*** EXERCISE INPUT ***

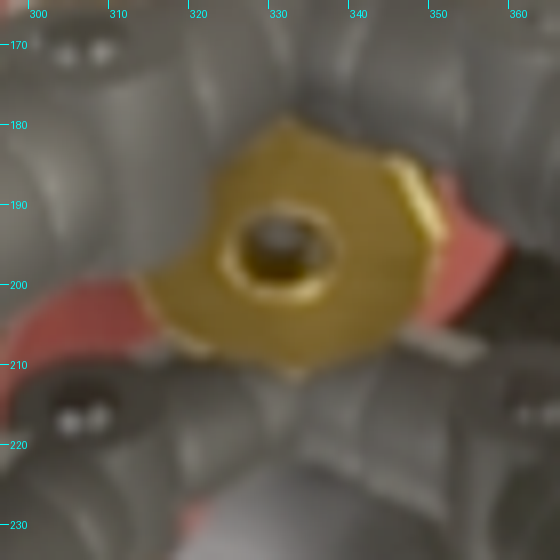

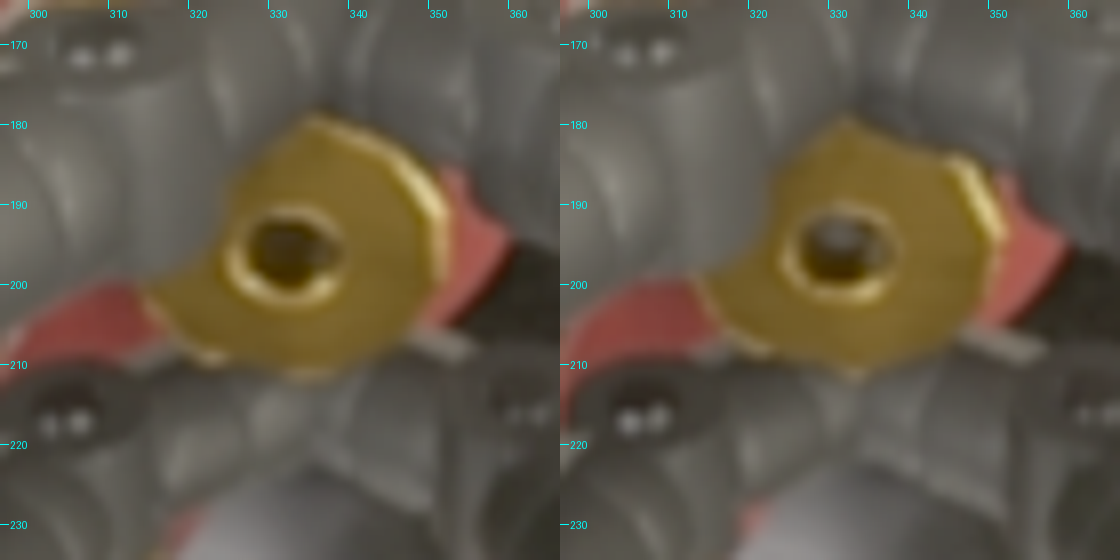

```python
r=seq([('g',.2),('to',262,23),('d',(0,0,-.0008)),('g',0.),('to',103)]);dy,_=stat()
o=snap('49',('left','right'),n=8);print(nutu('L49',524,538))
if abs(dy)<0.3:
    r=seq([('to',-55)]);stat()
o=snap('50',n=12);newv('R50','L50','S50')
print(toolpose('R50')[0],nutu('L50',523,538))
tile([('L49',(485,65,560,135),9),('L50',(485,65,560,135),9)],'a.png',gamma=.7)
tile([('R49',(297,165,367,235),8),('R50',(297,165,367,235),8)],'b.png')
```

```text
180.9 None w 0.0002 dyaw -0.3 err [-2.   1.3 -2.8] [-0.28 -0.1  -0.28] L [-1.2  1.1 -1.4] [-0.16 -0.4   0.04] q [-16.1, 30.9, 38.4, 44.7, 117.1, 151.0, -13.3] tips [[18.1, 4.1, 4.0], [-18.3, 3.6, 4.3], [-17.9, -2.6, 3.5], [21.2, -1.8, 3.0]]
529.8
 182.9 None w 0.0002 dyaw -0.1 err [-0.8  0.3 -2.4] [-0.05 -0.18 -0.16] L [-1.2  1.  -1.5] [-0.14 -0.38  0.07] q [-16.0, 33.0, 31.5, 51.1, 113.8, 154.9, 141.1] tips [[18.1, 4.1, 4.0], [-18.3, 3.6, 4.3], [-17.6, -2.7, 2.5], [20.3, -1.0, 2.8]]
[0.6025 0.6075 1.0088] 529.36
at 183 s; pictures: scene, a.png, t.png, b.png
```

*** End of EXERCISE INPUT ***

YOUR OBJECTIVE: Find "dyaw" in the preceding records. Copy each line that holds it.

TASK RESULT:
180.9 None w 0.0002 dyaw -0.3 err [-2.   1.3 -2.8] [-0.28 -0.1  -0.28] L [-1.2  1.1 -1.4] [-0.16 -0.4   0.04] q [-16.1, 30.9, 38.4, 44.7, 117.1, 151.0, -13.3] tips [[18.1, 4.1, 4.0], [-18.3, 3.6, 4.3], [-17.9, -2.6, 3.5], [21.2, -1.8, 3.0]]
 182.9 None w 0.0002 dyaw -0.1 err [-0.8  0.3 -2.4] [-0.05 -0.18 -0.16] L [-1.2  1.  -1.5] [-0.14 -0.38  0.07] q [-16.0, 33.0, 31.5, 51.1, 113.8, 154.9, 141.1] tips [[18.1, 4.1, 4.0], [-18.3, 3.6, 4.3], [-17.6, -2.7, 2.5], [20.3, -1.0, 2.8]]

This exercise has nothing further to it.